Originally published in 1986, this valuable reference provides a detailed treatment of limit theorems and inequalities for empirical processes of real-valued random variables. It also includes applications of the theory to censored data, spacings, rank statistics, quantiles, and many functionals of empirical processes, including a treatment of bootstrap methods, and a summary of inequalities that are useful for proving limit theorems.

At the end of the Errata section, the authors have supplied references to solutions for 11 of the 19 Open Questions provided in the book s original edition.

Audience: This book is appropriate for researchers in statistical theory, probability theory, biostatistics, econometrics, and computer science.

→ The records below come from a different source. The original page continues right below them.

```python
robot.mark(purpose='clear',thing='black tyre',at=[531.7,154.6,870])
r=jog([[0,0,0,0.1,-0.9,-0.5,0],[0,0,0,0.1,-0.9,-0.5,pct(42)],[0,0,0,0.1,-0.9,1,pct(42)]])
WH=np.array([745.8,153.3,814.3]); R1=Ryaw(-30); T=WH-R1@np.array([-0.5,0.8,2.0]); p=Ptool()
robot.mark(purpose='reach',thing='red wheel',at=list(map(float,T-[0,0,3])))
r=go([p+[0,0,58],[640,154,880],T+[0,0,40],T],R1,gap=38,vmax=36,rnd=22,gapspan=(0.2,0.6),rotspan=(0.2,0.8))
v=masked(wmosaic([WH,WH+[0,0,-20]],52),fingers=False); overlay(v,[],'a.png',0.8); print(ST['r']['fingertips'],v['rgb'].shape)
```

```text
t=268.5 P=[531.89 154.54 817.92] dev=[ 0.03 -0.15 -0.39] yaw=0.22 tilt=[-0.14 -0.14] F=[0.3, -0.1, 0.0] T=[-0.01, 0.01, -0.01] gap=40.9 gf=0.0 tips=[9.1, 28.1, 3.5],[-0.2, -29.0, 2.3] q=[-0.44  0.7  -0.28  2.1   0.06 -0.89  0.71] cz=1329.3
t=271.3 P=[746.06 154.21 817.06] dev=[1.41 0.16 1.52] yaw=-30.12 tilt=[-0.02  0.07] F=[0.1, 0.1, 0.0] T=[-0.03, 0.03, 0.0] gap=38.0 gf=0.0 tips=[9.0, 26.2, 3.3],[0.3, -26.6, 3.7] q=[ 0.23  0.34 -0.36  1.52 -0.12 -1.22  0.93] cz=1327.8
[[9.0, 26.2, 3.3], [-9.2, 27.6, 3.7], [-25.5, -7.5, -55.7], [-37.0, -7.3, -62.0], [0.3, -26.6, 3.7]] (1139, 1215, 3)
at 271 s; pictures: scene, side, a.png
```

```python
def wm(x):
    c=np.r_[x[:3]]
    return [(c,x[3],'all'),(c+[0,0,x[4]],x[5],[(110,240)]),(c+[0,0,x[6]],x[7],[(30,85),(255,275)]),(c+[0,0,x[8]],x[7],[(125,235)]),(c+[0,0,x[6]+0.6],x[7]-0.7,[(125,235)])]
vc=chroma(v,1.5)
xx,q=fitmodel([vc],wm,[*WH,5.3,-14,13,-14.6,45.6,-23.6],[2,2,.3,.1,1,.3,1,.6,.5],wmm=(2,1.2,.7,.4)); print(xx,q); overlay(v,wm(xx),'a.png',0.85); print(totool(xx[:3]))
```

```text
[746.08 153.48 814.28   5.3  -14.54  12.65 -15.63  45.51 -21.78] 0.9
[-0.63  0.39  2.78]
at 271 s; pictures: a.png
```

Contents: Preface to Classics Edition; Preface; List of Tables; List of Special Symbols; Chapter 1: Introduction and Survey of Results; Chapter 2: Foundations, Special Spaces and Special Processes; Chapter 3: Convergence and Distributions of Empirical Processes; Chapter 4: Alternatives and Processes of Residuals; Chapter 5: Integral Test of Fit and Estimated Empirical Process; Chapter 6: Martingale Methods; Chapter 7: Censored data; the Product-Limit Estimator; Chapter 8: Poisson and Exponential Representations; Chapter 9: Some Exact Distributions; Chapter 10: Linear and Nearly Linear Bounds on the Empirical Distribution Function Gn; Chapter 11: Exponential Inequalities and /q -Metric Convergence of Un and Vn; Chapter 12: The Hungarian Constructions of Kn, Un, and Vn; Chapter 13: Laws of the Iterated Logarithm Associated with Un and Vn; Chapter 14: Oscillations of the Empirical Process; Chapter 15: The Uniforma Empirical Difference Process Dn Un + Vn; Chapter 16: The Normalized Uniform Empirical Process Zn and the Normalized Uniform Quantile Process; Chapter 17: The Uniform Empirical Process Indexed by Intervals and Functions; Chapter 18: The Standardized Quantile Process Qn; Chapter 19: L-Statistics; Chapter 20: Rank Statistics; Chapter 21: Spacing; Chapter 22: Symmetry; Chapter 23: Further Applications; Chapter 24: Large Deviations; Chapter 25: Independent but not Identically Distributed Random Variable; Chapter 26: Empirical Measures and Processes for General Spaces; Appendix A: Inequalities and Miscellaneous; Appendix B: Counting Processes Martingales; Errata; References; Author Index; Subject Index.